Abstract
Edward James, Leonora
Carrington: Surrealist victims, Surrealist villains
Imbert, Jean-Philippe
(Dublin
City University)
This
presentation intends analysing the Irish presence existing
in the surrealist dialogue established between the visual
and artistic corpus of Leonora Carrington and of fellow
artist Edward James, (be it in his Mexican-related poetic
output or in the garden of Las
Posas, San Luis Potosí).
Firstly, Ireland - Cork for her, Dublin for
him - as a place of real or fictional shelter (sometimes
from the future, sometimes from the past, but always from
the present) will allow them both to further fathom the
cultural transformations the surrealist movement undergoes
and which they participate to, willingly or unwillingly.

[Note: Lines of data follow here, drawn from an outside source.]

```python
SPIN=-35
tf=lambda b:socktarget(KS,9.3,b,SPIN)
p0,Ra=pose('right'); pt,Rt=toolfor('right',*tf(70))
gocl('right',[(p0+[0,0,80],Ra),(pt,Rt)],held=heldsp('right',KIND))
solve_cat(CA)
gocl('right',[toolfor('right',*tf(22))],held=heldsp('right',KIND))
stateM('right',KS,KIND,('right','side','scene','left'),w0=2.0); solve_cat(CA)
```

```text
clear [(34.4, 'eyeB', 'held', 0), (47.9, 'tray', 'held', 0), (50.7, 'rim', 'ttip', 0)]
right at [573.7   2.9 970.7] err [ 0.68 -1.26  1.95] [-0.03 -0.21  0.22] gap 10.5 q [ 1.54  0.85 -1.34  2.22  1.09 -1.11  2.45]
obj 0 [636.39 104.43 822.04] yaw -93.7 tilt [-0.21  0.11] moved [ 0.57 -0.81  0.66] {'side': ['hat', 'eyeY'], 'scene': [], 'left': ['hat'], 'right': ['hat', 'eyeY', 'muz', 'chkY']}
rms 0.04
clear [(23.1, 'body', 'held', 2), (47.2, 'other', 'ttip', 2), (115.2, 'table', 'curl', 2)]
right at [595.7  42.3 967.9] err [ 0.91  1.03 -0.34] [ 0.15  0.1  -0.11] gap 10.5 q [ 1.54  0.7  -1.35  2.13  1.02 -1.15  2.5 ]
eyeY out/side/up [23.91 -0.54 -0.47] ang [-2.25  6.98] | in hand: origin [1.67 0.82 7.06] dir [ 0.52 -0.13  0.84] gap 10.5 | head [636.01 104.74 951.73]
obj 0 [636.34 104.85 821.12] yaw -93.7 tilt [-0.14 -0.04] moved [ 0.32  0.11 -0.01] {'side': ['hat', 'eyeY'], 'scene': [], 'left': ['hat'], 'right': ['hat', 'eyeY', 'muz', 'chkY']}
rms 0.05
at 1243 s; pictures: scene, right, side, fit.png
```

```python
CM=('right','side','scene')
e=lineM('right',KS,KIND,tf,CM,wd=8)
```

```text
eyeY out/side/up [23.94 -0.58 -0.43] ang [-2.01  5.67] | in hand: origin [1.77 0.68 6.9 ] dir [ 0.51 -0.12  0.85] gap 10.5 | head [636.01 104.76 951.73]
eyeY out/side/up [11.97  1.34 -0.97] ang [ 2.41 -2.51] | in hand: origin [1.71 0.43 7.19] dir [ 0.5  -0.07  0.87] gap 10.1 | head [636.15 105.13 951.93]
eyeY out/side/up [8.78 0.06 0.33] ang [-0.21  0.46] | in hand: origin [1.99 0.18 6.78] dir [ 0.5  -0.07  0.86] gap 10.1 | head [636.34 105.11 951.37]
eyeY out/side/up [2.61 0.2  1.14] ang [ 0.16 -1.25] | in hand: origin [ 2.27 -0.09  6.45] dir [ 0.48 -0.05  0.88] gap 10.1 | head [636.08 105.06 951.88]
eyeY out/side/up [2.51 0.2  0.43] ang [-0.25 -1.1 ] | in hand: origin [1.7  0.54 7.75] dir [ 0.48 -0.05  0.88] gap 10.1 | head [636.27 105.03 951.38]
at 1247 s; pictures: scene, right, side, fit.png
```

Secondly, Ireland and Leonora Carrington’s Irish cultural
background and awareness will also serve as tools to refine
her understanding of the Mexican reality which nurtures her
artistic output, understanding she will share with Edward
James. Finally, the mirroring of these two realities will in
turn allow them to transform their state of exiles into a
movement of quest, establishing a sometimes non-semiotic
artistic meta-discourse aimed at dealing with the issues of
sensuality and femininity, of religion and mythology and of
dreams and fantasy, which are at the heart of the Surrealist
discourse. In so doing, both artists will have merged their
Irish and their Mexican experiences in order to refine
their never ending artistic projects.